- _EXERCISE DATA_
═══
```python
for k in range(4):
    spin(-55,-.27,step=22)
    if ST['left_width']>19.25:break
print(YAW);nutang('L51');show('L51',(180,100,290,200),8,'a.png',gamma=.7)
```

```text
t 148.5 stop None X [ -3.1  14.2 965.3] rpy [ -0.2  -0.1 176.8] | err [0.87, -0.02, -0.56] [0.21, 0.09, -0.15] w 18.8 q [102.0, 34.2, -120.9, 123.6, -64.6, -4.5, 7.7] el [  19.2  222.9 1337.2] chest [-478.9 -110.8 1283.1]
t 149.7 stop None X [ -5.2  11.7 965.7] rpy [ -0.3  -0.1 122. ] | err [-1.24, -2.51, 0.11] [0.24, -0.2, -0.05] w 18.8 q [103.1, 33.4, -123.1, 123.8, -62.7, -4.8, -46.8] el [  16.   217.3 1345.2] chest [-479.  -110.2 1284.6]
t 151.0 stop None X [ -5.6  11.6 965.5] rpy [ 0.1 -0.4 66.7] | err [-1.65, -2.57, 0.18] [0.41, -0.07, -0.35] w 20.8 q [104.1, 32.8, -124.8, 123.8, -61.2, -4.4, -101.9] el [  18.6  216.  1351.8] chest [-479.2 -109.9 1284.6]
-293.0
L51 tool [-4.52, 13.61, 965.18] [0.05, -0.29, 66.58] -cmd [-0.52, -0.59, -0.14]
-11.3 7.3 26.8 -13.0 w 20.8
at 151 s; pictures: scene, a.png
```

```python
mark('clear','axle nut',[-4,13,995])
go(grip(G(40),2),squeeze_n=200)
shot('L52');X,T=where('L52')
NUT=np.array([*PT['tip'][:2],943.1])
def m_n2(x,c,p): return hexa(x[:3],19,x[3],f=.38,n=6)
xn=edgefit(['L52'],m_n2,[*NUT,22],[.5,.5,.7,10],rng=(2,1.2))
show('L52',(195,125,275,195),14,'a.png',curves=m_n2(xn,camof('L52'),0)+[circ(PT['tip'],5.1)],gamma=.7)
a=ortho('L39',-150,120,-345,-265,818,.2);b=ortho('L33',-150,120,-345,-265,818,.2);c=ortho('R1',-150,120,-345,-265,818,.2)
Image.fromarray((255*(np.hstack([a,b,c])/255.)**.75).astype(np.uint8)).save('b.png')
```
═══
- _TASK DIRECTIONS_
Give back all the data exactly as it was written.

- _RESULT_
```python
for k in range(4):
    spin(-55,-.27,step=22)
    if ST['left_width']>19.25:break
print(YAW);nutang('L51');show('L51',(180,100,290,200),8,'a.png',gamma=.7)
```

```text
t 148.5 stop None X [ -3.1  14.2 965.3] rpy [ -0.2  -0.1 176.8] | err [0.87, -0.02, -0.56] [0.21, 0.09, -0.15] w 18.8 q [102.0, 34.2, -120.9, 123.6, -64.6, -4.5, 7.7] el [  19.2  222.9 1337.2] chest [-478.9 -110.8 1283.1]
t 149.7 stop None X [ -5.2  11.7 965.7] rpy [ -0.3  -0.1 122. ] | err [-1.24, -2.51, 0.11] [0.24, -0.2, -0.05] w 18.8 q [103.1, 33.4, -123.1, 123.8, -62.7, -4.8, -46.8] el [  16.   217.3 1345.2] chest [-479.  -110.2 1284.6]
t 151.0 stop None X [ -5.6  11.6 965.5] rpy [ 0.1 -0.4 66.7] | err [-1.65, -2.57, 0.18] [0.41, -0.07, -0.35] w 20.8 q [104.1, 32.8, -124.8, 123.8, -61.2, -4.4, -101.9] el [  18.6  216.  1351.8] chest [-479.2 -109.9 1284.6]
-293.0
L51 tool [-4.52, 13.61, 965.18] [0.05, -0.29, 66.58] -cmd [-0.52, -0.59, -0.14]
-11.3 7.3 26.8 -13.0 w 20.8
at 151 s; pictures: scene, a.png
```

```python
mark('clear','axle nut',[-4,13,995])
go(grip(G(40),2),squeeze_n=200)
shot('L52');X,T=where('L52')
NUT=np.array([*PT['tip'][:2],943.1])
def m_n2(x,c,p): return hexa(x[:3],19,x[3],f=.38,n=6)
xn=edgefit(['L52'],m_n2,[*NUT,22],[.5,.5,.7,10],rng=(2,1.2))
show('L52',(195,125,275,195),14,'a.png',curves=m_n2(xn,camof('L52'),0)+[circ(PT['tip'],5.1)],gamma=.7)
a=ortho('L39',-150,120,-345,-265,818,.2);b=ortho('L33',-150,120,-345,-265,818,.2);c=ortho('R1',-150,120,-345,-265,818,.2)
Image.fromarray((255*(np.hstack([a,b,c])/255.)**.75).astype(np.uint8)).save('b.png')
```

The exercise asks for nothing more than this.